Subject: [The Simple Life]
John A. Smith
Caribbean Compass Article

John Smith · Carriacou MermaidNot long ago while enjoying an "eighth" of rum with a flat Coke and no ice in a small rum shop adjacent to an upscale restaurant, a tourist approached the bar and asked for a diet Coke. "None here," I said, "Life is too short to diet."

"I'd like to be as thin as you are," he said, then immediately asked me, "What do you do for a living?"

The fella did not ask me how I got by. He did not ask me if perhaps there might be a bit of sacrifice required to live what appeared to him, while now on vacation, to be the good life in paradise. He wanted the advantages, the security and the accoutrements of his American lifestyle—plus he wanted to know the joys of "the simple life."

I own and live aboard a homemade (rough, not crude) wooden sailing vessel of some 20 tons displacement, and have been aboard this particular vessel for 22 years. Prior to this vessel I have owned four others and, except for living in the Swedish cemetery in St. Barths after being shipwrecked in 1975, I have lived aboard a vessel since 1968.

My boats have never had engines, refrigerators or marine toilets. I do not have boat insurance, life insurance or a pension plan. I do not own a car, have a drivers' license, own a house or any land. I do not have a bank balance because I have never had a bank account. I do not have a TV, a VCR, a microwave, shower, Jacuzzi or for that matter running water.

But I am very mobile and have frequently spent over 250 days a year engaged in my favorite activities—fishing and sailing. I have no major health problems (tap wood) or ulcers; I have all my teeth and all my hair. Plenty of hair. I do drink, occasionally to excess, but not frequently. I smoke about one pack of cigarettes a week and most of the time I am barefoot. Except for shorts, shirts and hats, clothes are not very important.

Right now mangoes, avocados and bananas are ripe and this morning at the government market I bought eight avocados, six mangoes, ten bananas, sixteen passion fruit and a dozen limes for less than US$6. I regularly purchase fresh jack-fish for US$1 a pound. (I do have to clean and cook them myself.) I never tire of fresh vegetables, fruit and fish.
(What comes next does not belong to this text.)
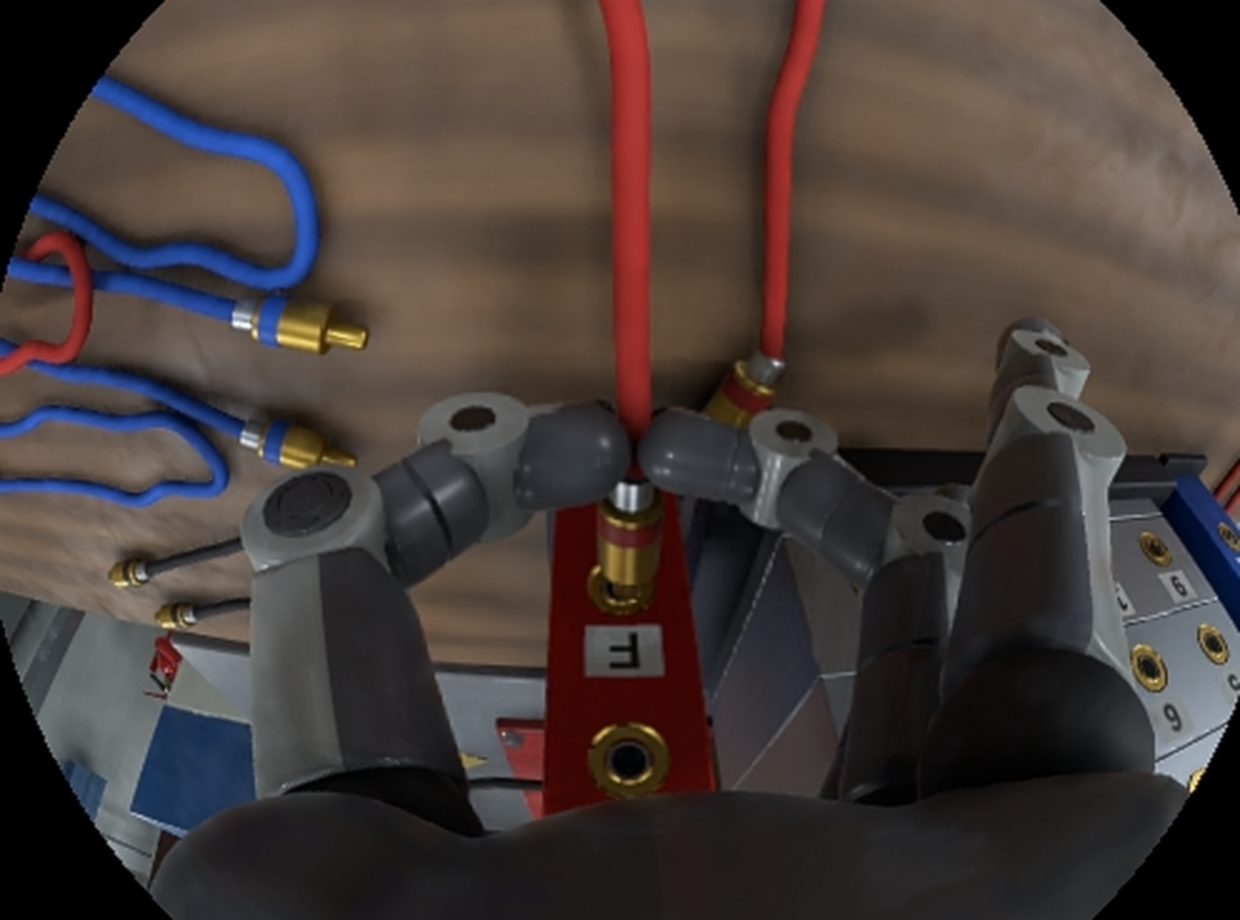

I rarely eat meat or ice-cream, go to restaurants or smoke Cuban cigars.

But I did not take the time to explain all that to this particular tourist, knowing that it was not what he really wanted to hear. So I told him I ran machine guns and drugs, and he seemed relieved—his pre-conceptions and prejudices had proved well founded. He believed somehow that only by either being "immoral" or by tying myself to his particular work ethic could I exist as the free man standing before him.